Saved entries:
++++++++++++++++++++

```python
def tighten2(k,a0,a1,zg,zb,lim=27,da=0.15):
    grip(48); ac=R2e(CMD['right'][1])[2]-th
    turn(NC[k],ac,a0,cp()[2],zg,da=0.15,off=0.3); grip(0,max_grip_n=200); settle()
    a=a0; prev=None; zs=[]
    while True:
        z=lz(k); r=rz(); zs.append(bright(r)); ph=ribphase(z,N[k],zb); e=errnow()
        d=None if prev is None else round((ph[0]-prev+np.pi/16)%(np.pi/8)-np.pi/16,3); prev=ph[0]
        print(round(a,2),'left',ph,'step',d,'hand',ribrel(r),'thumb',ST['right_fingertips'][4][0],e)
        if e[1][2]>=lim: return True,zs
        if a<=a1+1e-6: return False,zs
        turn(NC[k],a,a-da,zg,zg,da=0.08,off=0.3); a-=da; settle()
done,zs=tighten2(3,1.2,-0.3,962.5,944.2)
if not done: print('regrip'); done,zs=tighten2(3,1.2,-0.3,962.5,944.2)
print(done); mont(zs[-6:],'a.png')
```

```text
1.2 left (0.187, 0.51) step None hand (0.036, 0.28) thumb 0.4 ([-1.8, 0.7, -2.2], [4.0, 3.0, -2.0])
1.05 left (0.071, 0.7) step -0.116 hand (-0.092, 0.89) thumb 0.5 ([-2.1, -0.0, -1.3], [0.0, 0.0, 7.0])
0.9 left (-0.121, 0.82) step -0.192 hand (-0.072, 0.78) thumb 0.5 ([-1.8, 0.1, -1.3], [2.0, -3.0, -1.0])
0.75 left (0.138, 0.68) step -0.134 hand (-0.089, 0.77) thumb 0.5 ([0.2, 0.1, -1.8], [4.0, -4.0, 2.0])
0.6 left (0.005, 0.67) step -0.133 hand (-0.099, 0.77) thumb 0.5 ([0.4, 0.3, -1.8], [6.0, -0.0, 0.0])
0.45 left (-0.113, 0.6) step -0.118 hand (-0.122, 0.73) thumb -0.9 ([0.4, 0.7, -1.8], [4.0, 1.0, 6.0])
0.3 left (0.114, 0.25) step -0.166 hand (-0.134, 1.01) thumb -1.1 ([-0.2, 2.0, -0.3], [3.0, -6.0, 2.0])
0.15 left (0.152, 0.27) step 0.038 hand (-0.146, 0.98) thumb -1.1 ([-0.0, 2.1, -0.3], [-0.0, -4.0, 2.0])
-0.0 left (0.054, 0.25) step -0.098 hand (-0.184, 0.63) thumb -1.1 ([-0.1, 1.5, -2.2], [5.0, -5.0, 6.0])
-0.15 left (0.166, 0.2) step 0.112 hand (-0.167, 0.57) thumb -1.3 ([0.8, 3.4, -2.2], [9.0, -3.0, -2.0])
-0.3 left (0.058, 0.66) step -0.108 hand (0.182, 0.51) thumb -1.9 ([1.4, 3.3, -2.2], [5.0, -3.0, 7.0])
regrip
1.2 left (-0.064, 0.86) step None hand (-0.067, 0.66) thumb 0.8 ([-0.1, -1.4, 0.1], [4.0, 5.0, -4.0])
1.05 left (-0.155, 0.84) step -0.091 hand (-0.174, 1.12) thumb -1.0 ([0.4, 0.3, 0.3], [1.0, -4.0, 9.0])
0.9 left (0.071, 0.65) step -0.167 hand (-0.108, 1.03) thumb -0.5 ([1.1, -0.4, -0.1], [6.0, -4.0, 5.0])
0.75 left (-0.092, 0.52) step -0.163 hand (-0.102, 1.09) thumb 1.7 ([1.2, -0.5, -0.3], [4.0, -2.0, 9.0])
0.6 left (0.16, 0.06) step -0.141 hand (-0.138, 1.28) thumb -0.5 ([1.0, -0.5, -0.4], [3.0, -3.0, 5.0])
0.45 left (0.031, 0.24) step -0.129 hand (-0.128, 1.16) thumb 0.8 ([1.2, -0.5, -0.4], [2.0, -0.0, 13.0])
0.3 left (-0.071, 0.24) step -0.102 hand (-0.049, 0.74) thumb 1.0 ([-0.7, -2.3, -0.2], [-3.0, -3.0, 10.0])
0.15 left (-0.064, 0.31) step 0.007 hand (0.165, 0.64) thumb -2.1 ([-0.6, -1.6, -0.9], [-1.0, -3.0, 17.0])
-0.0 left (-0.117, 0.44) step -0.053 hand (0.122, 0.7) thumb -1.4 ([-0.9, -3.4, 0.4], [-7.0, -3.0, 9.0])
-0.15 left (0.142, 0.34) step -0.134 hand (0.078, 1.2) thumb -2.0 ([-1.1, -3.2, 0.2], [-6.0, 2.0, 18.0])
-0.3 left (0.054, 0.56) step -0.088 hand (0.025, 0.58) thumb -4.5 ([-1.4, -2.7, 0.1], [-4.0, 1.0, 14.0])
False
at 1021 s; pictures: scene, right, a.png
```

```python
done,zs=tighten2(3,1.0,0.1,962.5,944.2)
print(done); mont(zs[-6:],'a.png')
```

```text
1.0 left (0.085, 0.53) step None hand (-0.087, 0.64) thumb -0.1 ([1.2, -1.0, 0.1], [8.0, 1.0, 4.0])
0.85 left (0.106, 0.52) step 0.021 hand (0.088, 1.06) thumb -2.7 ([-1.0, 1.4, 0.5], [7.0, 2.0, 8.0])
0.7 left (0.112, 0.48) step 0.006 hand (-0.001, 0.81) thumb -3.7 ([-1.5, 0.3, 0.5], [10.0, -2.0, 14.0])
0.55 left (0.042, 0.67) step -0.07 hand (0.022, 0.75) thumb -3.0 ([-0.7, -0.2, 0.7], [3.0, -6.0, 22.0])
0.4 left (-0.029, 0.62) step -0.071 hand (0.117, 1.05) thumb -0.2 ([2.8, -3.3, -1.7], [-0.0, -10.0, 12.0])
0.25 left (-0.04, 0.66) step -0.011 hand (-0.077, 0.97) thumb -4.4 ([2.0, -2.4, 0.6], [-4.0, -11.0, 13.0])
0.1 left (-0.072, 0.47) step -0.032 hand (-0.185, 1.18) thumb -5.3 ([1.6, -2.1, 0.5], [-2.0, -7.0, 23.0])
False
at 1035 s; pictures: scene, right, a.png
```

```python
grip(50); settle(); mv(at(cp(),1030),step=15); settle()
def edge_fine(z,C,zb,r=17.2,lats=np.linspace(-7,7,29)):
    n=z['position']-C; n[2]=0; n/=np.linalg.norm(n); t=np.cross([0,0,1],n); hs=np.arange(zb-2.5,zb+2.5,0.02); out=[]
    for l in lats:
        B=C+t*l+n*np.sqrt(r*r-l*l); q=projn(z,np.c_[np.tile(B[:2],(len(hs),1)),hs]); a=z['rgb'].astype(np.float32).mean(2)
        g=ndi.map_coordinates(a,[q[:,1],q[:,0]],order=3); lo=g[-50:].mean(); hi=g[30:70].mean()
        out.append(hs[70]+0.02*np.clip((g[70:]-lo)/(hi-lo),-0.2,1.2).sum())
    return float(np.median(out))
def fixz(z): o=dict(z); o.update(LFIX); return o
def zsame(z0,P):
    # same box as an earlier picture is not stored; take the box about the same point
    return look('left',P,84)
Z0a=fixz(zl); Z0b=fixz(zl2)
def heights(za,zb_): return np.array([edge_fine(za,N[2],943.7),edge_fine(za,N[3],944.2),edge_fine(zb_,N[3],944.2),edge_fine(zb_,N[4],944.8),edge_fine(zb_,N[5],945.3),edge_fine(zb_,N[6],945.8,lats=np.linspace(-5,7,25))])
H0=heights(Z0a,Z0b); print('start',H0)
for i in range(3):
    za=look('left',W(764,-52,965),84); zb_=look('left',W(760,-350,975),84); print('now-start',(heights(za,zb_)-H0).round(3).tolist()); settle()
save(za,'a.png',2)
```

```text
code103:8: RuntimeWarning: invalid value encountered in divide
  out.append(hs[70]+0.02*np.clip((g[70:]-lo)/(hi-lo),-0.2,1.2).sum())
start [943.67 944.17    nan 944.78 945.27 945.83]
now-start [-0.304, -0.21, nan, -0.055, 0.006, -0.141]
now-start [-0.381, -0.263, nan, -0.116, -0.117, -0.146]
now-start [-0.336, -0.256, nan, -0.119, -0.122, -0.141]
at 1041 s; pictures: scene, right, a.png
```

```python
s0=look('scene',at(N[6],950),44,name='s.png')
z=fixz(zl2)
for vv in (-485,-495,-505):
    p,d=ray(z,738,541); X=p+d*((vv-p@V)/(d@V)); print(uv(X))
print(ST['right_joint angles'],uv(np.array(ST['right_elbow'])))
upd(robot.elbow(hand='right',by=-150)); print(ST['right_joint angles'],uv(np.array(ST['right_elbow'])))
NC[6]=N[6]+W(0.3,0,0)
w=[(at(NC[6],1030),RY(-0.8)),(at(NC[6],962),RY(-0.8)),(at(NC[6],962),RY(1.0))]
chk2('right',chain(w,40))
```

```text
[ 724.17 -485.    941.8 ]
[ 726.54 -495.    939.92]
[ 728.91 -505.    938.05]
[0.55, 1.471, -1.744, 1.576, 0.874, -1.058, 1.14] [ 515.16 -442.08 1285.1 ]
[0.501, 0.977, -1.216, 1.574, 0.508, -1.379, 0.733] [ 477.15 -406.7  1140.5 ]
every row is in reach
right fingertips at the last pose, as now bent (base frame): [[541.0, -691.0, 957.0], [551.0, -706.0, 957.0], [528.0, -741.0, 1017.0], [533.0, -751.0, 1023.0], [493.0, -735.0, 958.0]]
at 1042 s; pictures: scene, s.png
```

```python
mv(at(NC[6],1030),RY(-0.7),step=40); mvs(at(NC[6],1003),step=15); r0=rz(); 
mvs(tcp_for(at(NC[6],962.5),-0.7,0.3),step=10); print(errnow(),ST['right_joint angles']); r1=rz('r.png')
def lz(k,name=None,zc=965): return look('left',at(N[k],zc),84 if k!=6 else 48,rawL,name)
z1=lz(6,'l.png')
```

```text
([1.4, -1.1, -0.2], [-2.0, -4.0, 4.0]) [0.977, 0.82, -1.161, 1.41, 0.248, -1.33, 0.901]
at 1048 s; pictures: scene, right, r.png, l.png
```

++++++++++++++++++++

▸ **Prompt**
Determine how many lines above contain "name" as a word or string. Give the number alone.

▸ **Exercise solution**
2